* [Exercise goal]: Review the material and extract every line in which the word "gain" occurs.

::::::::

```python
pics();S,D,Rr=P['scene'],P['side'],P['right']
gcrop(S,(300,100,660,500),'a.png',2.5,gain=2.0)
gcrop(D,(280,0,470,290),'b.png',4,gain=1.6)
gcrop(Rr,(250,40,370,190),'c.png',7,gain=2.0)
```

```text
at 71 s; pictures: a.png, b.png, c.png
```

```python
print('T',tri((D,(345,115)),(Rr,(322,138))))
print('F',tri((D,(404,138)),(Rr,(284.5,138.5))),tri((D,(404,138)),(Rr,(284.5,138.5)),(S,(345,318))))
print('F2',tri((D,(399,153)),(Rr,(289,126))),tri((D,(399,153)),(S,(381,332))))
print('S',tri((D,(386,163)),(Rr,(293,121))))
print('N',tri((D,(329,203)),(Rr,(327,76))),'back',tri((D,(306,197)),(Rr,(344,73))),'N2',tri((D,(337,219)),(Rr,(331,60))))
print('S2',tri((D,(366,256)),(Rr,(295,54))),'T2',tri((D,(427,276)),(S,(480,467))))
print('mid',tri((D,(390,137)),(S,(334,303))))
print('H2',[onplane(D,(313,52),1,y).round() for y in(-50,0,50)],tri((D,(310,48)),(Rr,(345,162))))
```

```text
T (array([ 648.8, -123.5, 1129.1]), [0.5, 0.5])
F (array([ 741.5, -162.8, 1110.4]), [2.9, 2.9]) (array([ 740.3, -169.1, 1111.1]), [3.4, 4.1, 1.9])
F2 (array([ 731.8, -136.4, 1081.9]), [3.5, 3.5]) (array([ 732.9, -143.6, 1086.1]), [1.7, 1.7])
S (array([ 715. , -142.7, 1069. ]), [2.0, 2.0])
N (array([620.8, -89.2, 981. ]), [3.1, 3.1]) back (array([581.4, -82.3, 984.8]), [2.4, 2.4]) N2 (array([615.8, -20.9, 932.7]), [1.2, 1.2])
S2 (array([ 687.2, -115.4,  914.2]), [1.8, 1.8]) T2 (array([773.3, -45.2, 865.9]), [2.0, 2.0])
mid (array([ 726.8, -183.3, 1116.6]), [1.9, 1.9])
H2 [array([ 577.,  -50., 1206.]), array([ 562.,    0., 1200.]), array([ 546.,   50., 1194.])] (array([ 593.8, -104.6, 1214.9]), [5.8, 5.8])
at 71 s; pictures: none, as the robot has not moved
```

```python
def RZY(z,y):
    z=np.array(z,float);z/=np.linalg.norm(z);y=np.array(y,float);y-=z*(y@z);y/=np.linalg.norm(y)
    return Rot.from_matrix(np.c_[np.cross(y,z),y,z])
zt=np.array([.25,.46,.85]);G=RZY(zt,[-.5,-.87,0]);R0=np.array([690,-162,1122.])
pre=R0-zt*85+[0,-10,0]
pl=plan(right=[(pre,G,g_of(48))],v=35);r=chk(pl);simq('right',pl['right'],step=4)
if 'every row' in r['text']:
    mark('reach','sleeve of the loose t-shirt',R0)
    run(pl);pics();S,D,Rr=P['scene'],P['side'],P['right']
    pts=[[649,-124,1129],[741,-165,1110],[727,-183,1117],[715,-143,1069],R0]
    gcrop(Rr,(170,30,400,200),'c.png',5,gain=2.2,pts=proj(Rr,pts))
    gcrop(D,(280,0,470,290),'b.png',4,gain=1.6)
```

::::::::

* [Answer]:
gcrop(S,(300,100,660,500),'a.png',2.5,gain=2.0)
gcrop(D,(280,0,470,290),'b.png',4,gain=1.6)
gcrop(Rr,(250,40,370,190),'c.png',7,gain=2.0)
    gcrop(Rr,(170,30,400,200),'c.png',5,gain=2.2,pts=proj(Rr,pts))
    gcrop(D,(280,0,470,290),'b.png',4,gain=1.6)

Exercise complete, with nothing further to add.